What is a Deed of Company Arrangement?
A Deed of Company Arrangement (‘DOCA’) is a proposal made to creditors of a company in voluntary administration to avoid the company being placed into liquidation. It is used as a flexible corporate recovery tool to save a company from terminal collapse. Put simply, a DOCA is a promise of a repayment plan. Once approved by creditors, the DOCA is a legally binding arrangement between a company, its creditors and the Deed Administrator which governs how the company’s affairs will be dealt with.
Aim of a Deed of Company Arrangement
A DOCA aims to maximise the chances of the company, or as much as possible of its business, continuing, or to provide a better return for creditors than an immediate winding up of the company, or both.
Who is bound by a Deed of Company Arrangement
A DOCA binds all unsecured creditors, even if they voted against the proposal. It also binds owners of property, those who lease property to the company and secured creditors, if they voted in favour of the DOCA. In certain circumstances, the Court can also order that these people are bound by the DOCA even if they didn’t vote for it.
The DOCA does not prevent a creditor who holds a personal guarantee from the company’s director or another person from taking action under the personal guarantee to be repaid their debt.
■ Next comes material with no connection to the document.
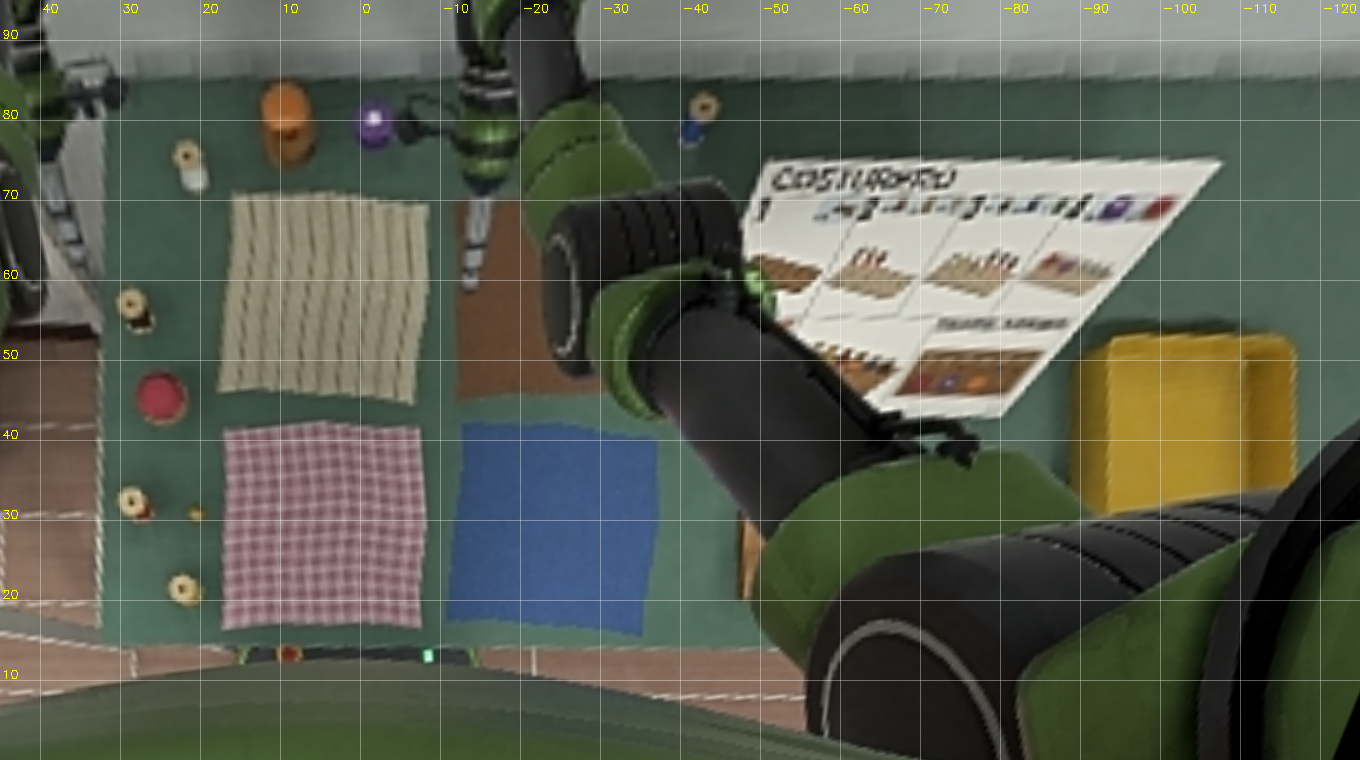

Benefits of a Deed of Company Arrangement
There are numerous benefits for a DOCA, this which varies with each individual DOCA proposal. The following are some of the more common benefits in accepting a DOCA as opposed to placing the company in liquidation:
- Ensured a greater return to ordinary unsecured creditors
- Allows for the implementation of a revised business plan and strategy
- The continuation of the company’s business or part thereof with responsibility for trading resting with either the Directors or the Deed Administrator
- Payment to creditors of a fixed sum, or specified rate in the dollar or a percentage of profits payable in a lump sum or by way of installments over a period of time
- Injection of capital or the sale of certain assets
- Certain liability values can be minimised through a DOCA. For example, leave entitlements maybe accrued by the company in the normal course of business after a DOCA is executed and need not chrystallise as is the case in a liquidation scenario.
- Enables a company to offer creditors payment of less than a 100¢ in the dollar for their debts
- Insolvent trading and other insolvent actions cannot be pursued against a director
- Voidable insolvent transactions cannot be pursued against recipients of preferential payments or uncommercial transactions
- Certain tax advantages can be maintained by the company upon the completion of a DOCA
- All unsecured creditors’ claims against a company as at the date of the appointment of the Voluntary Administrator are bound by the DOCA
- Various assets (i.e. debtors, work in progress, intellectual property, goodwill) can be preserved and maximised through a DOCA
Issues to consider in making a successful Deed of Company Arrangement Proposal
The following are some of the key issues which must to be considered in making a successful DOCA proposal:
- Determining a business recovery plan / strategy prior to the appointment of a Voluntary Administrator
- Assess a company’s compliance history with taxation, industry and regulatory authorities. This is the key ingredient in obtaining support from the government, industry and regulatory creditors.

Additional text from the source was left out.